«А как надо сказать?» — спросил он одними губами. Свое объявление он произносил очень торжественно, а дальше придерживался прежней линии молчаливого участия, только шевелил губами и тыкал пальцем в вопросы мистера Линкмана («Ваше самое яркое воспоминание о Второй мировой войне? Что, по вашему мнению, является крупнейшим изобретением двадцатого века?») или по ходу дела составлял новые вопросы, без единой ошибки и для ее удобства поделив на части, и подвигал ей листок осторожно, чтобы шорох бумаги не записался на магнитофон.
Иногда он выключал магнитофон, чтобы задать какой-нибудь побочный вопрос («А как выглядел ваш ребенок?»), что приводило ее в замешательство и вызывало странное желание, чтобы он включил магнитофон и увековечил ее ответ. Его сосредоточенное внимание действовало на нее подобно эликсиру, развязывало язык и освежало память. Порой он забывал, что секрет, а что нет. Да и она, в общем, тоже.
* * *
Говорит мисс Уна Виткус.

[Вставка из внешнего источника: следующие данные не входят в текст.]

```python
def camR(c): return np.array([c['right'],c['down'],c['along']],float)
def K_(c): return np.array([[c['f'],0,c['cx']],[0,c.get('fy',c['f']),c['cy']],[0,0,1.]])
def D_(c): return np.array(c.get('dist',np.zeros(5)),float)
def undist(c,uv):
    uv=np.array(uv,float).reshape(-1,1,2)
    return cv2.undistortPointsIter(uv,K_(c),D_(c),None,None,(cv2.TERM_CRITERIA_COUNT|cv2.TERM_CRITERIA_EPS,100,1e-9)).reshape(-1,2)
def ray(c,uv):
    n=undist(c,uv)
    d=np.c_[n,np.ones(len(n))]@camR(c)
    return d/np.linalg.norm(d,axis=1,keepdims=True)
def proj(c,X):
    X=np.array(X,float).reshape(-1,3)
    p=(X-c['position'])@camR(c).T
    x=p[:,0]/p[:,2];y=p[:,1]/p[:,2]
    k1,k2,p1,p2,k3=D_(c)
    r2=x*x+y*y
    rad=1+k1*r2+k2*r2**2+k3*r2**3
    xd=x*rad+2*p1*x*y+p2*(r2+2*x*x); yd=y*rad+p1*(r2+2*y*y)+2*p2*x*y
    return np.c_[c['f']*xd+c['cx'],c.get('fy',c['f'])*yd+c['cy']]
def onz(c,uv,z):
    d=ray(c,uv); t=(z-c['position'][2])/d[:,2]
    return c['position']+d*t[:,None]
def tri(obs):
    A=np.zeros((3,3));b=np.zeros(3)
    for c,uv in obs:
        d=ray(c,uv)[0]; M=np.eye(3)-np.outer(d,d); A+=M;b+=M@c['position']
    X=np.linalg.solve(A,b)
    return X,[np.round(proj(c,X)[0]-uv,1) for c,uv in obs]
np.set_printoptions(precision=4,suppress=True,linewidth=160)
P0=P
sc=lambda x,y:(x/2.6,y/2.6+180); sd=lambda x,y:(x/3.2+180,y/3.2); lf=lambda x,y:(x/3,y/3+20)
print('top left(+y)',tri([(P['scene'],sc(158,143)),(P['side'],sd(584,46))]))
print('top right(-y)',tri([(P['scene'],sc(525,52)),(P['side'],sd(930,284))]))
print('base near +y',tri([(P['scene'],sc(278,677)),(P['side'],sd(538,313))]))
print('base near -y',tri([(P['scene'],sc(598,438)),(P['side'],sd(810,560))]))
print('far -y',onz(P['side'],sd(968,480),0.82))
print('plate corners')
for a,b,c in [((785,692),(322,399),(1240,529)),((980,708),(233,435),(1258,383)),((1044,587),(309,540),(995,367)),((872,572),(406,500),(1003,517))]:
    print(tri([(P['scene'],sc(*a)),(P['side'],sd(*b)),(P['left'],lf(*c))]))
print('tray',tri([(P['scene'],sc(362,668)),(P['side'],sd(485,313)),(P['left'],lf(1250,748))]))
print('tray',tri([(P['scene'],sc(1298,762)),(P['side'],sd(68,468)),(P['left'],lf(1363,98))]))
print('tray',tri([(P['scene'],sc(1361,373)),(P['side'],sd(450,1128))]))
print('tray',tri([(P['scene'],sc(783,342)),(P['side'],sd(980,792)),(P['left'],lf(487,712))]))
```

Записываем историю ее жизни. Часть номер два.
Не мог бы ты подыскать другое выражение вместо «история жизни»? Что-нибудь менее торжественное?
…
Ну не знаю. Воспоминания. Эпизоды. Мелочи — мелочи, из которых сложится что-нибудь — может быть. Хочу надеяться.
…
Ну ладно. Поехали.
…
Да какая разница, как он выглядел? Тощенькое, желтушное существо. Голова лысая, как яйцо. Бедняге чертовски не хотелось вылезать на свет божий. Хоть кость у меня была широкая, а в нем веса как в цыпленке, все равно пришлось его из меня вырезать. Слышал о таком? Кесарево сечение называется.
…
Ну да, ты же книгочей. Полагаю, ты все на свете знаешь.
…
Ну так вот. Нет, Лаурентас не был недоношенным, напротив, он был переношенным. Слава богу, я была молодая. Сейчас в это трудно поверить, но я была молодая. И выносливая.
…
Это очень мило с твоей стороны, спасибо тебе. Что со мной? Один комплимент — и голова кругом.
…
Да, про ребенка. Папа вырезал его, блестящая работа, по сравнению с этим фокусом блекнет все, что я видела, когда сбежала из дома. Мой собственный отец, типичный фермер с виду. Если бы не папа, я бы умерла. Надеюсь, я не очень пугаю тебя?
…
Вот и хорошо.
…
Ах да, верно. Для потомков: Юргис Виткус. Мой славный отец. Он не мог сдержать слез. До и после. Но только не во время операции. Во время операции он был само спокойствие. Я тоже ни разу не пискнула. Хватит того, что навлекла на родителей такой позор. Поэтому я терпела боль два с половиной дня, пока, наконец, папа — который, насколько я знала, был фермером, разводил вишни до того, как поступил в Америке на фабрику, — достал откуда-то кожаный чемоданчик, принес его в спальню и вынул оттуда скальпель, от его блеска я чуть не ослепла. Я вообще не понимала, что происходит. «Папа, — крикнула я. — Папа, что ты делаешь?»